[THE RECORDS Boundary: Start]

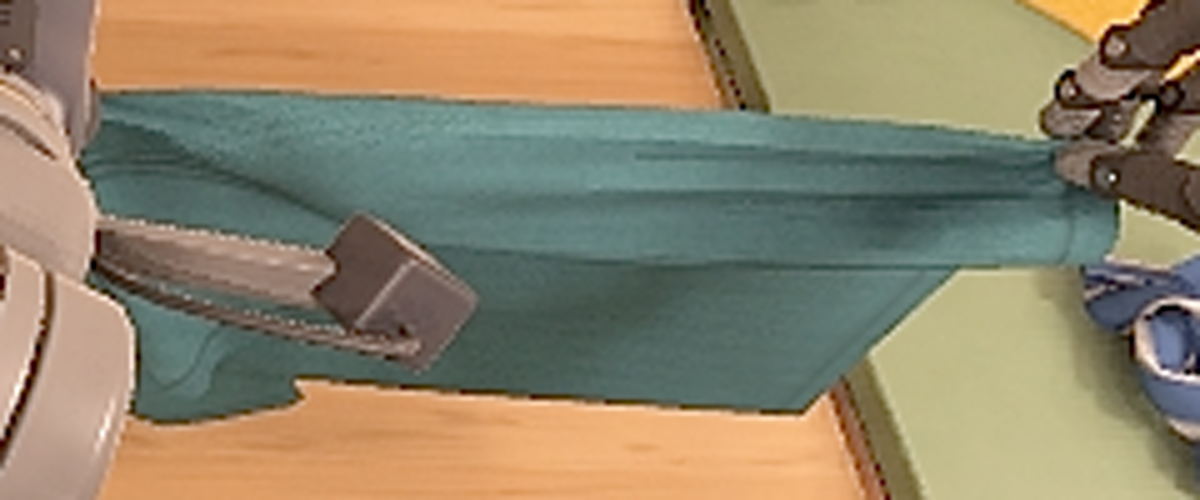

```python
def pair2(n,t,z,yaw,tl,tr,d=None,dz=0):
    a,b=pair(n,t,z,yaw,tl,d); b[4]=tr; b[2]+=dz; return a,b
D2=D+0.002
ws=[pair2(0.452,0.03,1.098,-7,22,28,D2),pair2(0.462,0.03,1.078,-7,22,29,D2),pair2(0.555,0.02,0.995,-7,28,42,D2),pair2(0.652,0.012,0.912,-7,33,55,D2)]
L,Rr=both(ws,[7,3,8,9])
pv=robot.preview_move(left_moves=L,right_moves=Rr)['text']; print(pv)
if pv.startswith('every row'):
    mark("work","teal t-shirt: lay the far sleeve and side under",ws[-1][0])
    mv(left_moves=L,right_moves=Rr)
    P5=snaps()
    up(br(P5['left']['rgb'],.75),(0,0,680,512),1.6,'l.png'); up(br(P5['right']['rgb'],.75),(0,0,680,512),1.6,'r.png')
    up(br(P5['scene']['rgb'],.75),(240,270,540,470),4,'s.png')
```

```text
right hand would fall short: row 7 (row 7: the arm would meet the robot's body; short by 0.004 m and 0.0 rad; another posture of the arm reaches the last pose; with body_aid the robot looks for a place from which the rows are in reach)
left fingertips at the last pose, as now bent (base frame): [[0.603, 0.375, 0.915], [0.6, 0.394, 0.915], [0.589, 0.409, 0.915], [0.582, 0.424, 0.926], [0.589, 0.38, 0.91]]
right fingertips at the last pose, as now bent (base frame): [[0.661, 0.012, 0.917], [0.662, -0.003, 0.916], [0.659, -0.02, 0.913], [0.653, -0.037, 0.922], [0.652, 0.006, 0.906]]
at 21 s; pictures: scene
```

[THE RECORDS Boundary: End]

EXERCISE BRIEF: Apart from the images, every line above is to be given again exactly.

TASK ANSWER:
```python
def pair2(n,t,z,yaw,tl,tr,d=None,dz=0):
    a,b=pair(n,t,z,yaw,tl,d); b[4]=tr; b[2]+=dz; return a,b
D2=D+0.002
ws=[pair2(0.452,0.03,1.098,-7,22,28,D2),pair2(0.462,0.03,1.078,-7,22,29,D2),pair2(0.555,0.02,0.995,-7,28,42,D2),pair2(0.652,0.012,0.912,-7,33,55,D2)]
L,Rr=both(ws,[7,3,8,9])
pv=robot.preview_move(left_moves=L,right_moves=Rr)['text']; print(pv)
if pv.startswith('every row'):
    mark("work","teal t-shirt: lay the far sleeve and side under",ws[-1][0])
    mv(left_moves=L,right_moves=Rr)
    P5=snaps()
    up(br(P5['left']['rgb'],.75),(0,0,680,512),1.6,'l.png'); up(br(P5['right']['rgb'],.75),(0,0,680,512),1.6,'r.png')
    up(br(P5['scene']['rgb'],.75),(240,270,540,470),4,'s.png')
```

```text
right hand would fall short: row 7 (row 7: the arm would meet the robot's body; short by 0.004 m and 0.0 rad; another posture of the arm reaches the last pose; with body_aid the robot looks for a place from which the rows are in reach)
left fingertips at the last pose, as now bent (base frame): [[0.603, 0.375, 0.915], [0.6, 0.394, 0.915], [0.589, 0.409, 0.915], [0.582, 0.424, 0.926], [0.589, 0.38, 0.91]]
right fingertips at the last pose, as now bent (base frame): [[0.661, 0.012, 0.917], [0.662, -0.003, 0.916], [0.659, -0.02, 0.913], [0.653, -0.037, 0.922], [0.652, 0.006, 0.906]]
at 21 s; pictures: scene
```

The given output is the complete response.